Chega o punk, os Ramones e os Sex Pistols. Salta-se para os Talking Heads e, daí, directamente para os Nirvana. Onde estavam os Black Flag, os Replacements, os Sonic Youth ou os Minutemen, bandas determinantes pela música e pela postura política (declarada ou não), expressa no Do It Yourself (DIY) aplicada à gravação, edição, distribuição, divulgação e concertos?

Como não estavam, Michael Azerrad escreveu Our Band Could Be Your Life – Scenes from the American Indie Underground 1981-1991, que se tornou uma obra de referência não só pela documentação de uma época e de uma comunidade de músicos, mas pelo retratar de uma ética contracultural, orgulhosamente alheia à grande indústria.

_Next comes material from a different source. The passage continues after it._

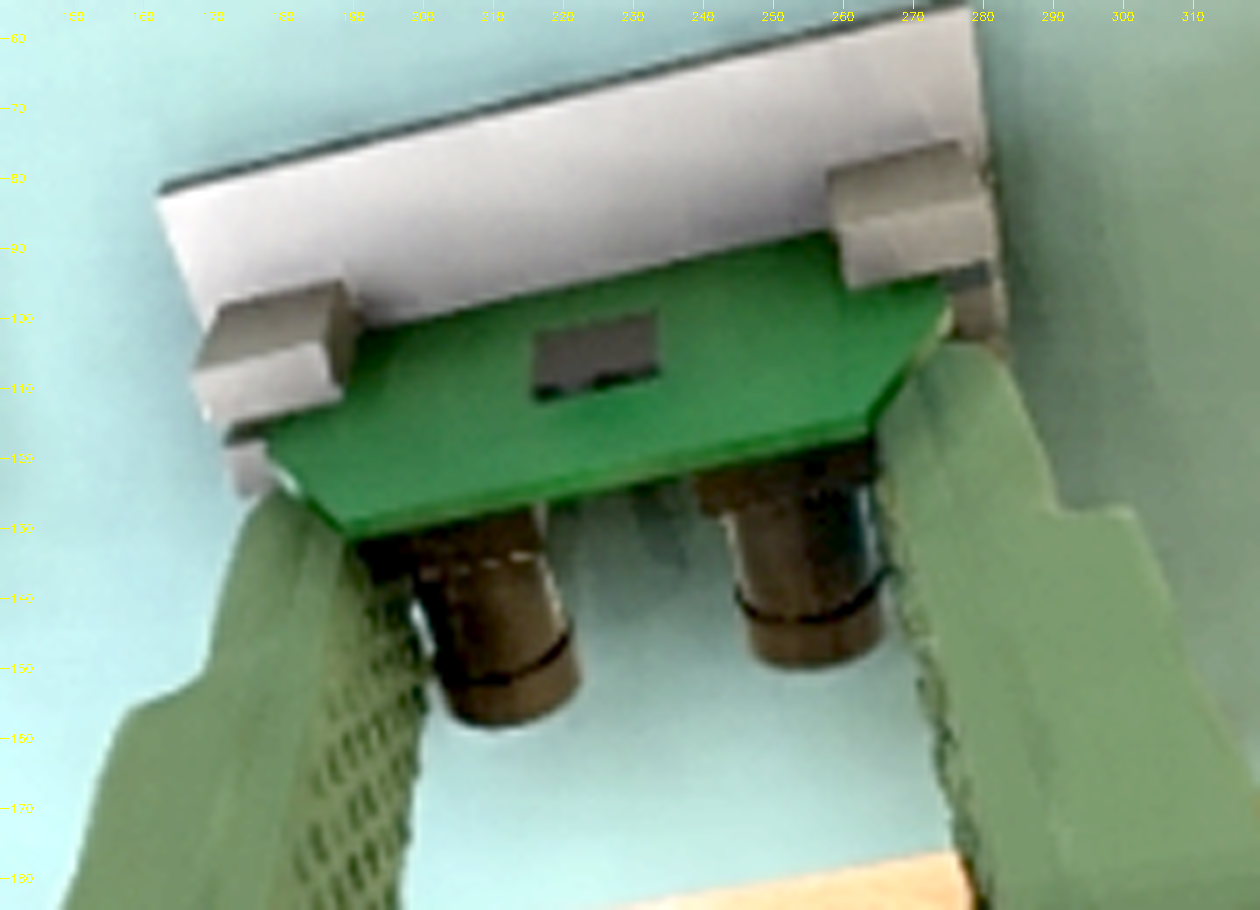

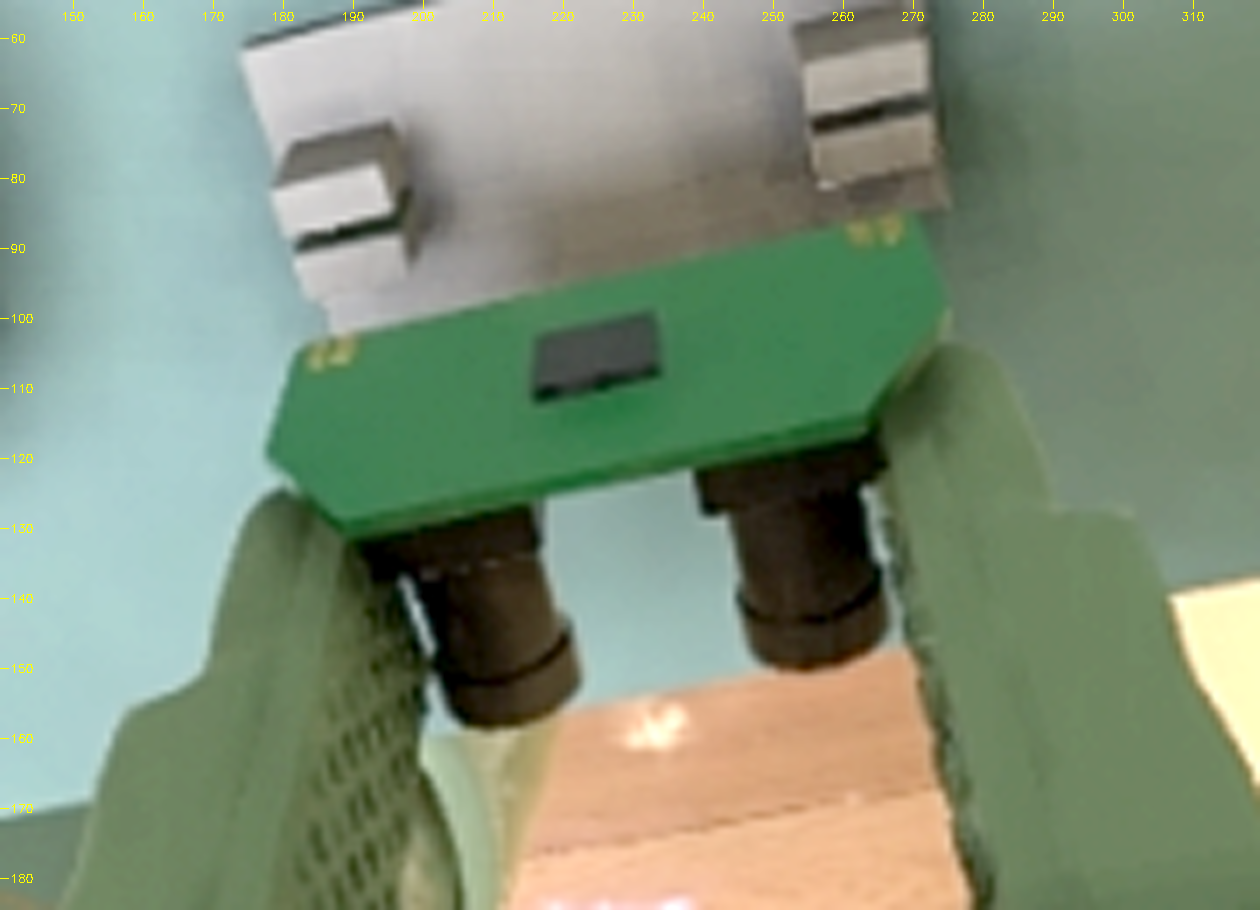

Michael Azerrad é, a par do historiador de arte Will Straw ou do professor de Estudos Culturais George McKay, um dos convidados do seminário avançado “Another Music In a Different Room”, entre 14 e 16 de Julho na Faculdade de Letras da Universidade do Porto. Coordenado pela socióloga Paula Guerra e pelo sociólogo australiano Andy Bennett, o seminário está integrado no congresso “Keep It Simple, Make It Fast” que teve lugar esta semana e que foi acontecimento académico aberto à rua – para além da Faculdade de Letras, envolve-se a Casa da Música, o Plano B ou a Matéria Prima e, além das palestras e discussões, fazem-se DJ sets, montam-se exposições. Desconfiado da intervenção da Academia no contexto rock, mas “disponível para ser convencido”, Michael Azerrad respondeu por email às perguntas do PÚBLICO.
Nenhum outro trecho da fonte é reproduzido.